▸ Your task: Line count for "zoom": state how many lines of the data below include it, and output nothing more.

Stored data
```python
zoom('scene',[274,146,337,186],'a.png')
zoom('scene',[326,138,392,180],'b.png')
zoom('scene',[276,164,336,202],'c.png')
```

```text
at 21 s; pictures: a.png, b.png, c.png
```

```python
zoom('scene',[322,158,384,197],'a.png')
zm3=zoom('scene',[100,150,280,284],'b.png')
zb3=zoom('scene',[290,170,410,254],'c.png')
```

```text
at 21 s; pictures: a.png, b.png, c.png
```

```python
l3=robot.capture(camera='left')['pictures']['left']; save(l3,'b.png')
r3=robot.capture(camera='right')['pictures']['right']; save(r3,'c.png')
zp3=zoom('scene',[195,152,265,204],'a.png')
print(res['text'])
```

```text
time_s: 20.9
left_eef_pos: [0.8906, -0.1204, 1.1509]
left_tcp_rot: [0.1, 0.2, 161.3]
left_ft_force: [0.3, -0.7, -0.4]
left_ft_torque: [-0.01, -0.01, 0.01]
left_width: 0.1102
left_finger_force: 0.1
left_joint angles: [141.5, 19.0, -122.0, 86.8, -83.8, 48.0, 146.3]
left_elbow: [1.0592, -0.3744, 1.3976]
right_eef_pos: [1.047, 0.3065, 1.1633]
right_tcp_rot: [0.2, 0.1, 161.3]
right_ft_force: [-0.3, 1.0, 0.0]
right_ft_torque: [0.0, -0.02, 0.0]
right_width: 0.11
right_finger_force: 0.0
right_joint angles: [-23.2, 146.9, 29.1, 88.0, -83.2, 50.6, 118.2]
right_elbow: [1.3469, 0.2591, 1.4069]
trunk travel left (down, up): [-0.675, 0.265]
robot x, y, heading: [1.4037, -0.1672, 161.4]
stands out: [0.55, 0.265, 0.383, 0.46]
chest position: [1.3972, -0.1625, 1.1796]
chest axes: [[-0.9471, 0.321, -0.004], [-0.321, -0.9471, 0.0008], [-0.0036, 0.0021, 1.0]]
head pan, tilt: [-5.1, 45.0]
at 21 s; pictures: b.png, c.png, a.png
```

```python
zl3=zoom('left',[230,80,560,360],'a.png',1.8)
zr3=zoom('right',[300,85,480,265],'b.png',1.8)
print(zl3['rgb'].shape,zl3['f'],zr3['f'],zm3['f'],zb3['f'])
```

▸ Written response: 9